Machine learning algorithms have been widely used for various tasks such as image classification and features detection. However, their vulnerability to adversarial examples — maliciously crafted inputs created to fool the algorithm — remains a major issue. The integration of machine learning with quantum computing might provide an opportunity for effective tools that offer greater accuracy, faster compute times, and robustness against adversarial attacks. Recent breakthroughs in quantum-mechanical research have enabled the development of quantum adversarial machine learning (QAML), opening the door to potential new sources of quantum advantage. QAML has already yielded positive results, but there are still challenges to creating practical tools. In this perspective, we discuss recent developments in the field, outline the most important hurdles, and suggest potential future paths.

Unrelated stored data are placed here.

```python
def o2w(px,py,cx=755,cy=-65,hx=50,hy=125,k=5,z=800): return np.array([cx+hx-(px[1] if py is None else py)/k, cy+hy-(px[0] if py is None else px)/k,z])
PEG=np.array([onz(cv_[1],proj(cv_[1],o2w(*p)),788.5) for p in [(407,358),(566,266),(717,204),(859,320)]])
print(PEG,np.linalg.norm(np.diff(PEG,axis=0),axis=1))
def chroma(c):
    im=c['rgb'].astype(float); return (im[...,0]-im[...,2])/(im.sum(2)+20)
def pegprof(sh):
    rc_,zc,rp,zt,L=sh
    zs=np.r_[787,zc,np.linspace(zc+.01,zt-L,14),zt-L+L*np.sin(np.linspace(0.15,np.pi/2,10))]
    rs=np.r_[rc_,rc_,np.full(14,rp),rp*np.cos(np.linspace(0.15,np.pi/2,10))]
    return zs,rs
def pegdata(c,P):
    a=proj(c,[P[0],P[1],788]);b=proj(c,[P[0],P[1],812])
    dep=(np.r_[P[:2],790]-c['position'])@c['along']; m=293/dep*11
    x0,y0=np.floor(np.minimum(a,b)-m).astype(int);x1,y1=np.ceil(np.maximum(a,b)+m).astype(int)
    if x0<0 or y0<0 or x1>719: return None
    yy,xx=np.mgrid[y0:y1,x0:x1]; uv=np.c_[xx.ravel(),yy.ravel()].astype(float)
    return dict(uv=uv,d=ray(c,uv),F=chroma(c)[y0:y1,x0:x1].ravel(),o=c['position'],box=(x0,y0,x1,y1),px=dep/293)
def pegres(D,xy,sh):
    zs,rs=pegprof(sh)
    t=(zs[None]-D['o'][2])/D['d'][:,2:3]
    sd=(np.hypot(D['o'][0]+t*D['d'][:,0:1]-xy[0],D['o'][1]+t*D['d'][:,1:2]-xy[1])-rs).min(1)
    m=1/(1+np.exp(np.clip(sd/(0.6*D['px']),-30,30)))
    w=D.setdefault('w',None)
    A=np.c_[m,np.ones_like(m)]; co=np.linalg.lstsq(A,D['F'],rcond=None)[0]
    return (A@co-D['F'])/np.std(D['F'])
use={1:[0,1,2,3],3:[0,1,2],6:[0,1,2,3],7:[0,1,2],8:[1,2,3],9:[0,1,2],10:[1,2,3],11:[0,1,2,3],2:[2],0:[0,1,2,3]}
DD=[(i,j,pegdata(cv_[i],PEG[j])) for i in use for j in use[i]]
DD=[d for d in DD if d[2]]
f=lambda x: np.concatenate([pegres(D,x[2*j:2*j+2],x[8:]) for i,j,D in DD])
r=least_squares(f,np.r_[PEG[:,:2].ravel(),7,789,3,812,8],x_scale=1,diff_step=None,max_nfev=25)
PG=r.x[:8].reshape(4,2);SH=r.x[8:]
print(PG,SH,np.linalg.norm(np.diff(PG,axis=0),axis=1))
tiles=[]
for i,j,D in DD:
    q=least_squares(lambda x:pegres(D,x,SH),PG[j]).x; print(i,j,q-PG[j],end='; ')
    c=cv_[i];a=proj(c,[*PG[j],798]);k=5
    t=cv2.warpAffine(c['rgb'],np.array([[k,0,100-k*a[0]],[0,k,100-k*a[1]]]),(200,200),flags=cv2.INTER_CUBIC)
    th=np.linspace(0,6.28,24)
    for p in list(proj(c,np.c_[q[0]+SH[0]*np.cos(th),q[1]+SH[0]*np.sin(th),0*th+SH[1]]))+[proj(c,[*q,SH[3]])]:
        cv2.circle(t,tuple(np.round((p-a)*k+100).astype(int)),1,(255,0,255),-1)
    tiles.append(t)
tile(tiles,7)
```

Nature Machine Intelligence is a research company specializing in the development of quantum-related technologies in the fields of machine learning and Artificial Intelligence (AI). It is a core mover in the field of quantum adversarial machine learning (QAML). The company’s team of experts is continuously exploring new ideas related to quantum computing, machine learning, and AI to ensure that they remain on the cutting edge of such fields. They have been researching the possibilities of finding a quantum advantage in machine learning algorithms, striving to make QAML practical for real-world use.
A key player in the field of quantum adversarial machine learning is Professor Giacomo De Palma. He is a renowned professor and researcher in the Department of Physics and Astronomy at the University of Padua, and a leading scholar in the field of quantum computing. He has made key contributions to quantum machine learning, and to the development of quantum-enhanced adversarial robustness. Professor De Palma has pioneered numerous research projects and publications related to quantum machine learning, and has been a significant contributor to the RisingStars Qarma ERC Project. With his expertise, he is leading the way in developing future practical applications of QAML.